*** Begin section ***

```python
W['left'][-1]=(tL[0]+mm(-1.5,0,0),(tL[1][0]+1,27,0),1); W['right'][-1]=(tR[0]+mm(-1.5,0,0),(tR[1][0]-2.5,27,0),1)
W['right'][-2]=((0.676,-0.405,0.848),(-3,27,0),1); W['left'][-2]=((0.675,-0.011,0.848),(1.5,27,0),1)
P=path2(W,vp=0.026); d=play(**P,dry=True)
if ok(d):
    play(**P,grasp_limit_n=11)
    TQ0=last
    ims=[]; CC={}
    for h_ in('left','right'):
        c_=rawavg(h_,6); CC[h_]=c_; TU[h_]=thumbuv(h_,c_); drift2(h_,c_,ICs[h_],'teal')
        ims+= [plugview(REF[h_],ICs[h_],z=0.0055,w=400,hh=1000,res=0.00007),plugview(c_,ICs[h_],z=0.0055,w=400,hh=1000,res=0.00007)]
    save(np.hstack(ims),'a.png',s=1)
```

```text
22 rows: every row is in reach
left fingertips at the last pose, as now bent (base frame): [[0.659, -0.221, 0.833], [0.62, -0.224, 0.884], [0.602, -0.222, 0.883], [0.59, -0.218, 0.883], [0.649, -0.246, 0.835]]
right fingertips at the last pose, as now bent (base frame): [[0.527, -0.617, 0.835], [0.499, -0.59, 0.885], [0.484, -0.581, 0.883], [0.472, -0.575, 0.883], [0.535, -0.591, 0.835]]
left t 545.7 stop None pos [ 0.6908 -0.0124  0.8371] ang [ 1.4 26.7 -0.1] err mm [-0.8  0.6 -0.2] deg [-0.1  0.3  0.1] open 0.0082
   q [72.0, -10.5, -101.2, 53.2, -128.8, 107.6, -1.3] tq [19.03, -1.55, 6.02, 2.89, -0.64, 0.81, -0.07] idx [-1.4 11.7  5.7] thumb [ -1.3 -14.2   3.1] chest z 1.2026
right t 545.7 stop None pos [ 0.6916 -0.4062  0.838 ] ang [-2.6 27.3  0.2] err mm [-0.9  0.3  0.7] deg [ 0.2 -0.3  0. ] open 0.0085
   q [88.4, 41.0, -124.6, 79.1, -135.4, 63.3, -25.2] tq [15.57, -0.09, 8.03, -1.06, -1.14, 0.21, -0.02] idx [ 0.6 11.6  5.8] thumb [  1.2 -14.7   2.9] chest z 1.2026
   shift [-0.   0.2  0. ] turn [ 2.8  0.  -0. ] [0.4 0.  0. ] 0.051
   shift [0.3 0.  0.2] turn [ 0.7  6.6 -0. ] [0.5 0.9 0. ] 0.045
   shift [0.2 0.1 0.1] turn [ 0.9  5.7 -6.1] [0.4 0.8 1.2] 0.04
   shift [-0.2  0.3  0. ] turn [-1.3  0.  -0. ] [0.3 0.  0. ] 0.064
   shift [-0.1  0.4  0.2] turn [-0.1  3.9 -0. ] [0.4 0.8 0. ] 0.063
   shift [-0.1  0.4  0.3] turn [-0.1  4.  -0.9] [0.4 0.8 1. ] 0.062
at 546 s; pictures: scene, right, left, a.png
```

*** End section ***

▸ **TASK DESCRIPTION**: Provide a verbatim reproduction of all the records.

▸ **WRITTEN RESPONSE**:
```python
W['left'][-1]=(tL[0]+mm(-1.5,0,0),(tL[1][0]+1,27,0),1); W['right'][-1]=(tR[0]+mm(-1.5,0,0),(tR[1][0]-2.5,27,0),1)
W['right'][-2]=((0.676,-0.405,0.848),(-3,27,0),1); W['left'][-2]=((0.675,-0.011,0.848),(1.5,27,0),1)
P=path2(W,vp=0.026); d=play(**P,dry=True)
if ok(d):
    play(**P,grasp_limit_n=11)
    TQ0=last
    ims=[]; CC={}
    for h_ in('left','right'):
        c_=rawavg(h_,6); CC[h_]=c_; TU[h_]=thumbuv(h_,c_); drift2(h_,c_,ICs[h_],'teal')
        ims+= [plugview(REF[h_],ICs[h_],z=0.0055,w=400,hh=1000,res=0.00007),plugview(c_,ICs[h_],z=0.0055,w=400,hh=1000,res=0.00007)]
    save(np.hstack(ims),'a.png',s=1)
```

```text
22 rows: every row is in reach
left fingertips at the last pose, as now bent (base frame): [[0.659, -0.221, 0.833], [0.62, -0.224, 0.884], [0.602, -0.222, 0.883], [0.59, -0.218, 0.883], [0.649, -0.246, 0.835]]
right fingertips at the last pose, as now bent (base frame): [[0.527, -0.617, 0.835], [0.499, -0.59, 0.885], [0.484, -0.581, 0.883], [0.472, -0.575, 0.883], [0.535, -0.591, 0.835]]
left t 545.7 stop None pos [ 0.6908 -0.0124  0.8371] ang [ 1.4 26.7 -0.1] err mm [-0.8  0.6 -0.2] deg [-0.1  0.3  0.1] open 0.0082
   q [72.0, -10.5, -101.2, 53.2, -128.8, 107.6, -1.3] tq [19.03, -1.55, 6.02, 2.89, -0.64, 0.81, -0.07] idx [-1.4 11.7  5.7] thumb [ -1.3 -14.2   3.1] chest z 1.2026
right t 545.7 stop None pos [ 0.6916 -0.4062  0.838 ] ang [-2.6 27.3  0.2] err mm [-0.9  0.3  0.7] deg [ 0.2 -0.3  0. ] open 0.0085
   q [88.4, 41.0, -124.6, 79.1, -135.4, 63.3, -25.2] tq [15.57, -0.09, 8.03, -1.06, -1.14, 0.21, -0.02] idx [ 0.6 11.6  5.8] thumb [  1.2 -14.7   2.9] chest z 1.2026
   shift [-0.   0.2  0. ] turn [ 2.8  0.  -0. ] [0.4 0.  0. ] 0.051
   shift [0.3 0.  0.2] turn [ 0.7  6.6 -0. ] [0.5 0.9 0. ] 0.045
   shift [0.2 0.1 0.1] turn [ 0.9  5.7 -6.1] [0.4 0.8 1.2] 0.04
   shift [-0.2  0.3  0. ] turn [-1.3  0.  -0. ] [0.3 0.  0. ] 0.064
   shift [-0.1  0.4  0.2] turn [-0.1  3.9 -0. ] [0.4 0.8 0. ] 0.063
   shift [-0.1  0.4  0.3] turn [-0.1  4.  -0.9] [0.4 0.8 1. ] 0.062
at 546 s; pictures: scene, right, left, a.png
```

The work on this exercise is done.